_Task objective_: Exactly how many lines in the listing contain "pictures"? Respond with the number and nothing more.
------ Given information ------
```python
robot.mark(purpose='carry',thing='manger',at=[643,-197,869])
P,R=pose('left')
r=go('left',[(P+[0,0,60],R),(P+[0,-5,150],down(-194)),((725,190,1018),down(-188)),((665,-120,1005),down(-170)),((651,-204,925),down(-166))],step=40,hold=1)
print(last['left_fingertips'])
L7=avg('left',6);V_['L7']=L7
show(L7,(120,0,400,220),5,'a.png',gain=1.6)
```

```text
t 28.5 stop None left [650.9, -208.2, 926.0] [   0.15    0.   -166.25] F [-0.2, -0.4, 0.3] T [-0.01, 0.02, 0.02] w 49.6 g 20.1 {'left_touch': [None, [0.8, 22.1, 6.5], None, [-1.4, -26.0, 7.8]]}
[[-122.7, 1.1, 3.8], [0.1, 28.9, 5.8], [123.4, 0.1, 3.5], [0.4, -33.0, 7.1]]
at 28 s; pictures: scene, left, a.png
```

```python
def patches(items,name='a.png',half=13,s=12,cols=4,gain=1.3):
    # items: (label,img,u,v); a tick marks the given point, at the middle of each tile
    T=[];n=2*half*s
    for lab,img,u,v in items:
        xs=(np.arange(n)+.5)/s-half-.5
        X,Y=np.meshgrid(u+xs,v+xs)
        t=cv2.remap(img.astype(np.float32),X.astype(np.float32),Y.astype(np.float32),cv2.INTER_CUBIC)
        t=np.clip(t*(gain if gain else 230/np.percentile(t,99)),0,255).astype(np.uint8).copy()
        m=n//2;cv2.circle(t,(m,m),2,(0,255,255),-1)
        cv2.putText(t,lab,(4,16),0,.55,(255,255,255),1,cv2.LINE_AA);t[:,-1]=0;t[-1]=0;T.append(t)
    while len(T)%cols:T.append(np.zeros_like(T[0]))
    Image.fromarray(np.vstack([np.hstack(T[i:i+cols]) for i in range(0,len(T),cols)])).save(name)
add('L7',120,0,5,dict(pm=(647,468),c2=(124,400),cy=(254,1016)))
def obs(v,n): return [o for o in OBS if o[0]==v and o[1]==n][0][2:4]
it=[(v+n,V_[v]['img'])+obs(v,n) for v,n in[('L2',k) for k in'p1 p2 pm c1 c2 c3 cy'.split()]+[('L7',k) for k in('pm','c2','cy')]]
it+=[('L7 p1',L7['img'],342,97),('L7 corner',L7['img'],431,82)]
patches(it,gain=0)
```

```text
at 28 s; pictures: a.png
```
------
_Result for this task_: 2